Per la difensore, agire non era una questione di motivazione, ma di dovere. "Questi tipi di scandali hanno colpito diversi Paesi e, anche applicando il diritto internazionale, possono volerci anni prima che i rifiuti vengano rimpatriati e, in molti casi, rimangono nel Paese ospitante", ha aggiunto.
reati ambientaliLa Tunisia non è un caso isolato. Secondo un rapporto dell'OCSE , tra il 2016 e il 2020 sono state segnalate a livello globale 272.000 tonnellate di spedizioni illegali di rifiuti. Ciò equivale al peso di circa 1.800 balenottere azzurre (l'animale più grande, che pesa in media tra le 100 e le 150 tonnellate). In questo rapporto, pubblicato nel 2023, l'OCSE avverte che i reati ambientali aumentano in media dell'8% ogni anno e attribuisce questo fenomeno a "carenze normative".
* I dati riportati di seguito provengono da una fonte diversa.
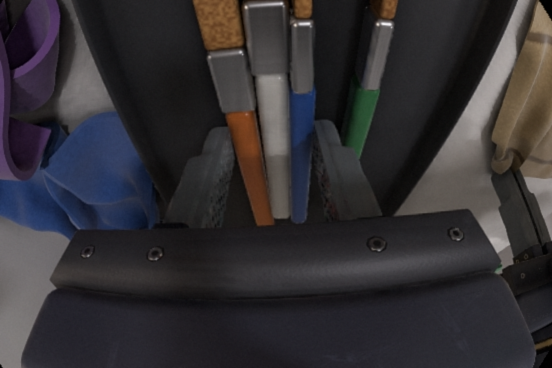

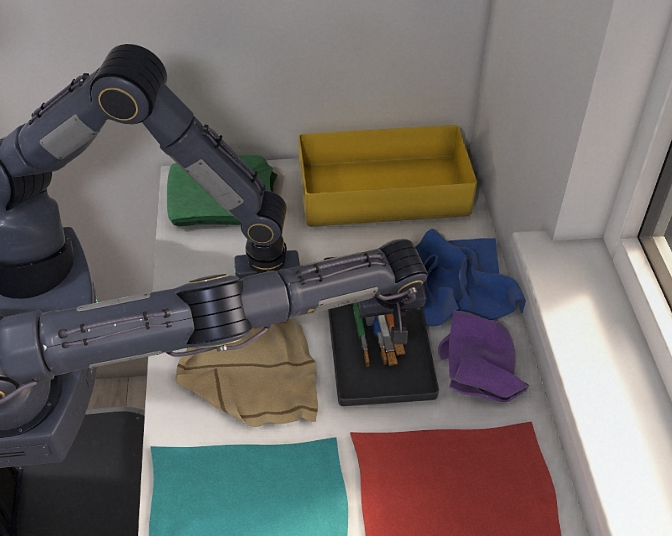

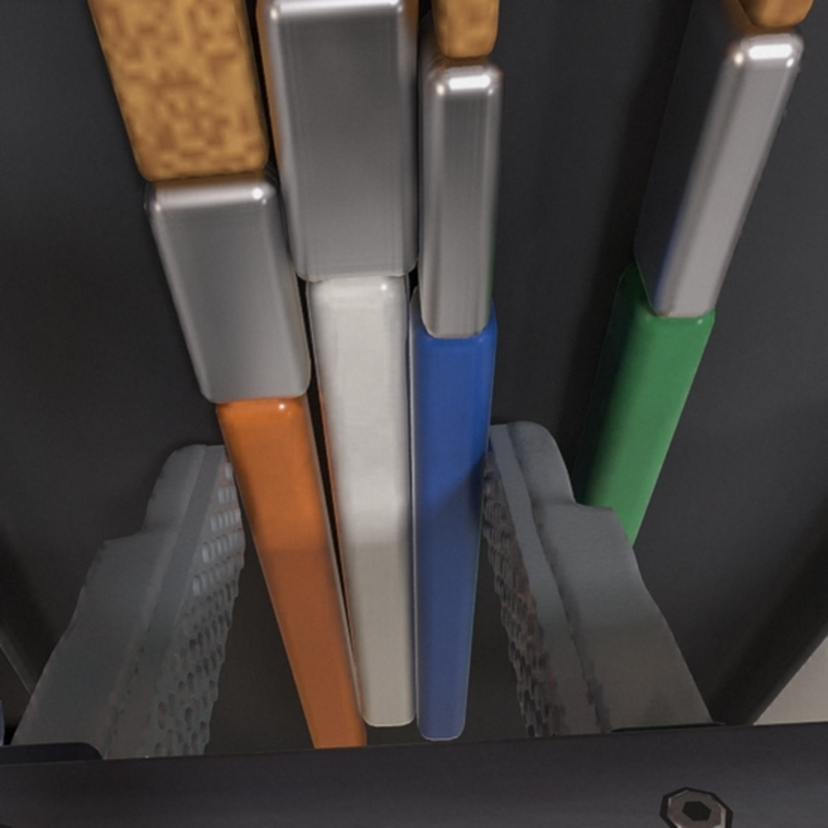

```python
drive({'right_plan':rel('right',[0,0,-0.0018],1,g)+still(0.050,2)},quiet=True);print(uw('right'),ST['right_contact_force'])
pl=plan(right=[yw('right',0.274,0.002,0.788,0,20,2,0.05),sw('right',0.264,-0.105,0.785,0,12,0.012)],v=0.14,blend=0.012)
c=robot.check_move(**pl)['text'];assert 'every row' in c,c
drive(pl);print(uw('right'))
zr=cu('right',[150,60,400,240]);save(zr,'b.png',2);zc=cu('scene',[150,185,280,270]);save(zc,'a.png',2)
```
Dopo un anno di insistenze, Tunisia e Italia hanno firmato un accordo per la restituzione di 212 container contenenti 6.000 tonnellate di rifiuti, la quantità rimasta dopo un incendio nei container nel dicembre 2021. I rifiuti sono stati restituiti a febbraio 2022. "Per noi, come società civile, l'obiettivo del rimpatrio è stato raggiunto [...] è una questione che è rimasta impressa nella mente delle persone", riconosce.
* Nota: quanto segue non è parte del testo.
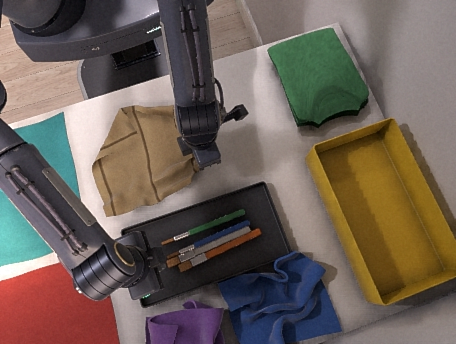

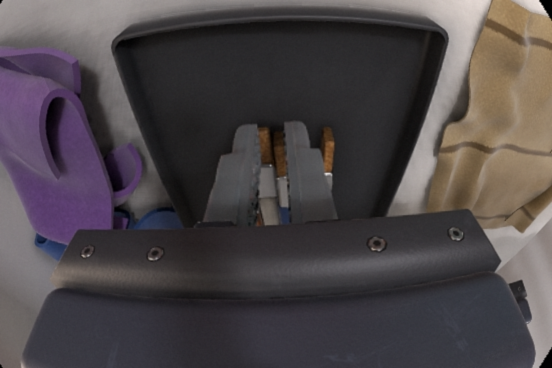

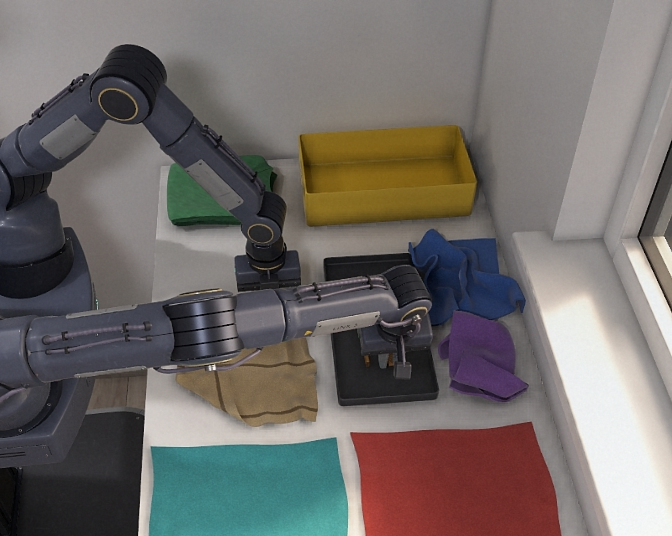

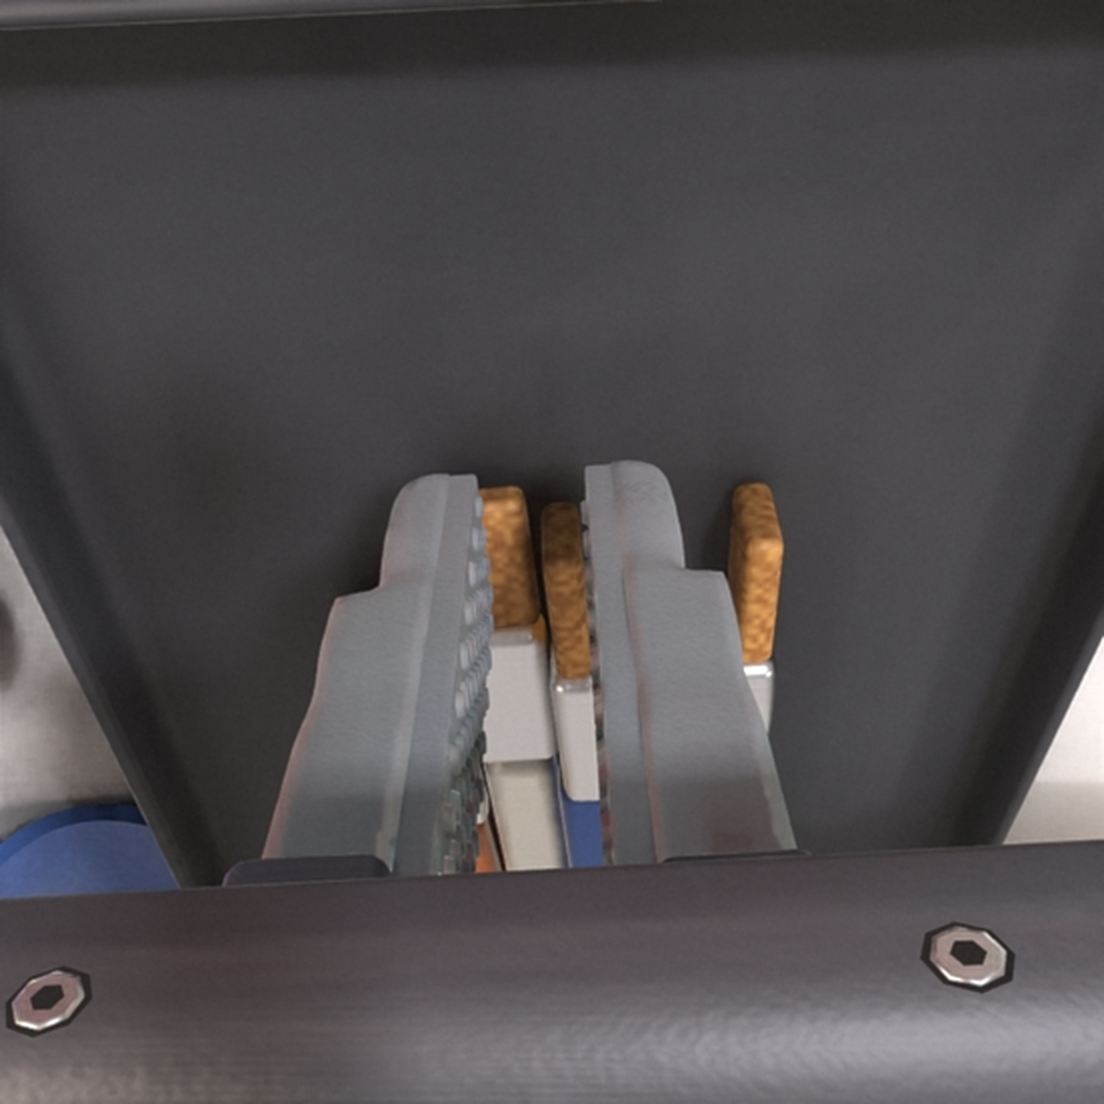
Nell'aprile 2024, la Commissione europea ha approvato un nuovo regolamento europeo sulle spedizioni di rifiuti (RSP) con significative riforme volte a prevenire il commercio illegale. Nel documento, le autorità riconoscono il problema: "Le spedizioni illegali di rifiuti all'interno e dall'UE rimangono un problema considerevole a causa della natura generale delle disposizioni del RSP". Pur non citando dati sul commercio illegale, afferma che l'UE ha esportato circa 32,7 milioni di tonnellate di rifiuti verso paesi terzi nel 2020. "Per quanto riguarda l'Europa, accogliamo con favore l'emendamento che è stato attuato, ma, sebbene la Convenzione di Basilea sia in vigore, c'è ancora molto lavoro da fare per il bene di tutti", sottolinea Gharbi.
Per la scienziata, il premio non è la cosa più importante, ma piuttosto i risultati delle azioni intraprese. "Il continente africano è pieno di donne ambientaliste che, con i mezzi a loro disposizione, proteggono l'ambiente per il bene delle loro famiglie e comunità. È un onore far parte di questa piattaforma. È un obiettivo globale condiviso: proteggere la salute umana, animale e vegetale", conclude.